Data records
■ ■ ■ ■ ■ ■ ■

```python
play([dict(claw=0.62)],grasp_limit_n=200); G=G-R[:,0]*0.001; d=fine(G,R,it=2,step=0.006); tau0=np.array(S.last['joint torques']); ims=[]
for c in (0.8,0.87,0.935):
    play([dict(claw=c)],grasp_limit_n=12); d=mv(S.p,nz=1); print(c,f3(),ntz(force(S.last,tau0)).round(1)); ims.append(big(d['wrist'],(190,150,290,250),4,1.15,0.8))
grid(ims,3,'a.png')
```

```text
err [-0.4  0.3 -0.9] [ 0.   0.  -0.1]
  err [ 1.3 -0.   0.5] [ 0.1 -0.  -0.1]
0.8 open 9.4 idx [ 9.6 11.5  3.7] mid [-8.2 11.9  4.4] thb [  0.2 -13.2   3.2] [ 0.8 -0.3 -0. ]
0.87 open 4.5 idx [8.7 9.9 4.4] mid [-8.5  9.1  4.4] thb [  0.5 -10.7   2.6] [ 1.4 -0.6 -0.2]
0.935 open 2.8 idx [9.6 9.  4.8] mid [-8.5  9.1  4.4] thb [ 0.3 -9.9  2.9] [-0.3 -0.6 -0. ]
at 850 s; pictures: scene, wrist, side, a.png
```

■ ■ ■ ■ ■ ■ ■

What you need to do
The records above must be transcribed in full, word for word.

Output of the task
```python
play([dict(claw=0.62)],grasp_limit_n=200); G=G-R[:,0]*0.001; d=fine(G,R,it=2,step=0.006); tau0=np.array(S.last['joint torques']); ims=[]
for c in (0.8,0.87,0.935):
    play([dict(claw=c)],grasp_limit_n=12); d=mv(S.p,nz=1); print(c,f3(),ntz(force(S.last,tau0)).round(1)); ims.append(big(d['wrist'],(190,150,290,250),4,1.15,0.8))
grid(ims,3,'a.png')
```

```text
err [-0.4  0.3 -0.9] [ 0.   0.  -0.1]
  err [ 1.3 -0.   0.5] [ 0.1 -0.  -0.1]
0.8 open 9.4 idx [ 9.6 11.5  3.7] mid [-8.2 11.9  4.4] thb [  0.2 -13.2   3.2] [ 0.8 -0.3 -0. ]
0.87 open 4.5 idx [8.7 9.9 4.4] mid [-8.5  9.1  4.4] thb [  0.5 -10.7   2.6] [ 1.4 -0.6 -0.2]
0.935 open 2.8 idx [9.6 9.  4.8] mid [-8.5  9.1  4.4] thb [ 0.3 -9.9  2.9] [-0.3 -0.6 -0. ]
at 850 s; pictures: scene, wrist, side, a.png
```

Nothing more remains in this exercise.